No acknowledgement found.

References

[1]Semelka RC., et al. JMRI 1996; 6 (4):698-699. [2]Nicholas P, et al. MRI 1999; 17(9):1255-1260. [3]Lauenstein TC., et al. JMRI 2008; 27(6):1448-1454. [4]Ream JM., Rosenkrantz AB. Radiologic Clinics of North America 2015; 53(3): 583-598.

Figures

FIG. 1, pulse sequence diagram: single shot TSE sequence with (a) multi-acquisition Dixon acquiring IP and OP images in two separate repetitions; (b) dual-echo Dixon acquiring IP and OP images in single repetition; (c) partial echo may acquired to maintain the optimized IP and OP interval for high resolution imaging.
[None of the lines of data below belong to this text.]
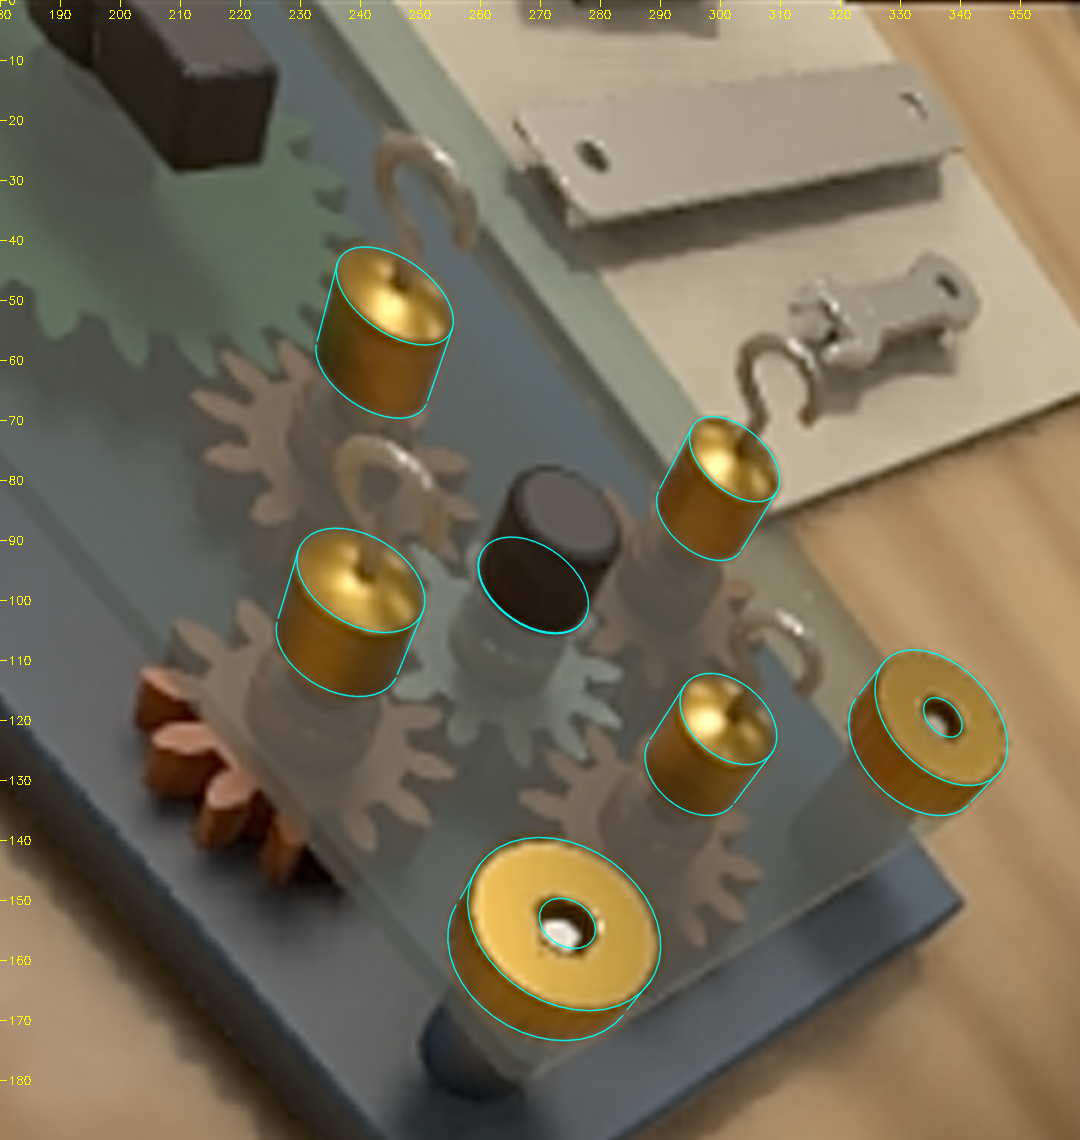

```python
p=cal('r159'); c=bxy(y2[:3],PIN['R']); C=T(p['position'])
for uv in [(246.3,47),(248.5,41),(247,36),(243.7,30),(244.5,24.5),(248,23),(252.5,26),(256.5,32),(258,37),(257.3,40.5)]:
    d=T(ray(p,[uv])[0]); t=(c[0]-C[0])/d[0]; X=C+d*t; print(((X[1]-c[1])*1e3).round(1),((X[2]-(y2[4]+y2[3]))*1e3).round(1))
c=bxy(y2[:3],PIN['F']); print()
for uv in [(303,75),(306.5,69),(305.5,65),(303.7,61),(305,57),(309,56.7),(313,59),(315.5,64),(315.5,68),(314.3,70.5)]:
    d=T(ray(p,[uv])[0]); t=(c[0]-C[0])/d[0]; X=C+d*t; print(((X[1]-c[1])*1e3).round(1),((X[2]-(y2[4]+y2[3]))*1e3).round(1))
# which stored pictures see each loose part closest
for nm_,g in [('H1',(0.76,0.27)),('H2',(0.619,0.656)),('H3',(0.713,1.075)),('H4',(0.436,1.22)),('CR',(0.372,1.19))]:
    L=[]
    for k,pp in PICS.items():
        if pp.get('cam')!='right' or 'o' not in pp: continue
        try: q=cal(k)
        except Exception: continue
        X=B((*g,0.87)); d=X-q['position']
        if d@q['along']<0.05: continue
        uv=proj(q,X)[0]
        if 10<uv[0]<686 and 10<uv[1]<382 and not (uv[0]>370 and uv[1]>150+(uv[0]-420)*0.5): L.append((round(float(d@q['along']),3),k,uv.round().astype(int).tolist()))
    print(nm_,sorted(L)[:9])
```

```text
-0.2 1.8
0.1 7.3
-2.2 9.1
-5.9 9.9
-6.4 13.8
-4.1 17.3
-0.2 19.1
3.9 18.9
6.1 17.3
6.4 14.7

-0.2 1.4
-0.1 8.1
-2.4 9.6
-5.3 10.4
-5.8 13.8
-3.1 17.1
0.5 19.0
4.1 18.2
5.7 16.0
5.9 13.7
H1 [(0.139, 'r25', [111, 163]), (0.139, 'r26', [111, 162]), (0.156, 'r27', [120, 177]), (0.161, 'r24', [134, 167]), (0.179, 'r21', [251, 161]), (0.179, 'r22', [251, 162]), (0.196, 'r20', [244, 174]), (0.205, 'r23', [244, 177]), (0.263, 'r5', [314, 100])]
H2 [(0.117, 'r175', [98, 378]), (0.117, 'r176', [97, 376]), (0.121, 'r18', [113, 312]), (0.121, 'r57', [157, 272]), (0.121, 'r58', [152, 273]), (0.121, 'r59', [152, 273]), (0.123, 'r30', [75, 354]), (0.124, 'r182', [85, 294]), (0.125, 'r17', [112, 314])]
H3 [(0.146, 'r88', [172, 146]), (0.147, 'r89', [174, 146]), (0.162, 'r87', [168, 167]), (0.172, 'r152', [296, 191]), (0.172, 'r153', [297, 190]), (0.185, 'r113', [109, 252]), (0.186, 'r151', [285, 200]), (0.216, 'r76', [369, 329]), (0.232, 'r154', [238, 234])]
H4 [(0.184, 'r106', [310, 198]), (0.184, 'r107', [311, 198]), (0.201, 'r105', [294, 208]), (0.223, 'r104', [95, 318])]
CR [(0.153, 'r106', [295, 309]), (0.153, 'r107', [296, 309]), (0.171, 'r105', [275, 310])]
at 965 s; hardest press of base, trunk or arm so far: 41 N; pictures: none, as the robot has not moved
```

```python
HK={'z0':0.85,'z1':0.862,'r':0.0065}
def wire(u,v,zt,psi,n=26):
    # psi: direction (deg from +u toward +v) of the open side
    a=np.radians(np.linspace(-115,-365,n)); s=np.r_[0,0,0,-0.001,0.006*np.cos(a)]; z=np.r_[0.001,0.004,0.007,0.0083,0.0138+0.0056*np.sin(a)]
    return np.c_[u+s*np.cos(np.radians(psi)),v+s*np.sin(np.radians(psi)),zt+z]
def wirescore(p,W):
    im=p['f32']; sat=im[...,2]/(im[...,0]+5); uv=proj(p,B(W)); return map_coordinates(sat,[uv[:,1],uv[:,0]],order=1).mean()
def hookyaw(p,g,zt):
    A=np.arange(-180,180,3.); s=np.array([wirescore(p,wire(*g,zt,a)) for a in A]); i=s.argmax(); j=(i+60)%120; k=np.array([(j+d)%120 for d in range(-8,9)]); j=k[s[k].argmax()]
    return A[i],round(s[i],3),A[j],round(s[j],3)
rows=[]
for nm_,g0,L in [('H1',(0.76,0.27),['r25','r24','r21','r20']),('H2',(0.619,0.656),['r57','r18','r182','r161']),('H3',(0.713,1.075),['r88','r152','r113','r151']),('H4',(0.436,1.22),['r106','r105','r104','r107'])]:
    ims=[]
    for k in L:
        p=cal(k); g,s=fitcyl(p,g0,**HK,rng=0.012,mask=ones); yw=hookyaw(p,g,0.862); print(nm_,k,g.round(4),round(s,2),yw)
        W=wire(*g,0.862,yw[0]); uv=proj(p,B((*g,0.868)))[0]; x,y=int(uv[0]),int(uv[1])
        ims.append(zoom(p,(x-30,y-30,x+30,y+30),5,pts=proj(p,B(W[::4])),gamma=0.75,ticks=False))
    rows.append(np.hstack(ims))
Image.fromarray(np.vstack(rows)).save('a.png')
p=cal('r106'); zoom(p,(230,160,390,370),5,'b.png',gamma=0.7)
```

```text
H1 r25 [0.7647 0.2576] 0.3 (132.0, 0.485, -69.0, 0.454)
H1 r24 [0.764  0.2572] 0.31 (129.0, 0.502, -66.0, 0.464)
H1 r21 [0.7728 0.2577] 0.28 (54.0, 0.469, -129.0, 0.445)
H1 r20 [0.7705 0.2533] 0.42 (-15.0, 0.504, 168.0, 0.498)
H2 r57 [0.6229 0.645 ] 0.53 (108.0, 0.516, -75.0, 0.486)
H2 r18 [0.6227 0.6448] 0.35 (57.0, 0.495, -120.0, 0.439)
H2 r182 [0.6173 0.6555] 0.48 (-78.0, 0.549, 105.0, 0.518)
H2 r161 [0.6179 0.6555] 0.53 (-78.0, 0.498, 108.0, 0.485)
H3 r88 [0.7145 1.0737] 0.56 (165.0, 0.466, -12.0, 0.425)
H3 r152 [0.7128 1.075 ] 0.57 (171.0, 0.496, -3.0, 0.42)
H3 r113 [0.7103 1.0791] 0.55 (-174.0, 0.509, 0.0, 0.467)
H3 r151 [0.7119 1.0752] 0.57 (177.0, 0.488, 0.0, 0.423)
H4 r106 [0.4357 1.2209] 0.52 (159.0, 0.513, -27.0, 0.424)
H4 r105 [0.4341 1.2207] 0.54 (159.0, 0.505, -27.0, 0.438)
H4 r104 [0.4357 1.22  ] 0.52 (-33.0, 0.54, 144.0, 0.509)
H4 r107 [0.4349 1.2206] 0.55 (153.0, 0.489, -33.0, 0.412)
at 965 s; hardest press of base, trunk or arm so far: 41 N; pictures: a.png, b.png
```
FIG. 2, SShTSE images of a normal volunteer acquired without (a) and with SPAIR (b). IP (c) image of the same location acquired using SShTSE with dual-echo Dixon, and the reconstructed water-only(d) and fat-only(e) images. Unsuppressed fat (red arrows) can be observed in SShTSE image with SPAIR.

FIG. 3, SShTSE images of a patient acquired without (a) and with SPAIR (b). IP (c) image of the same location acquired using SShTSE with dual-echo Dixon, and the reconstructed water-only(d) and fat-only(e) images. Red arrows show subcutaneous fat was not completely suppressed using SPAIR.

FIG. 4, SShTSE images of a patient acquired without (a) and with SPAIR (b). IP (c) image of the same location acquired using SShTSE with dual-echo Dixon, and the reconstructed water-only(d) and fat-only(e) images. Red arrows show incomplete fat suppression in the intra-abdominal cavity using SPAIR.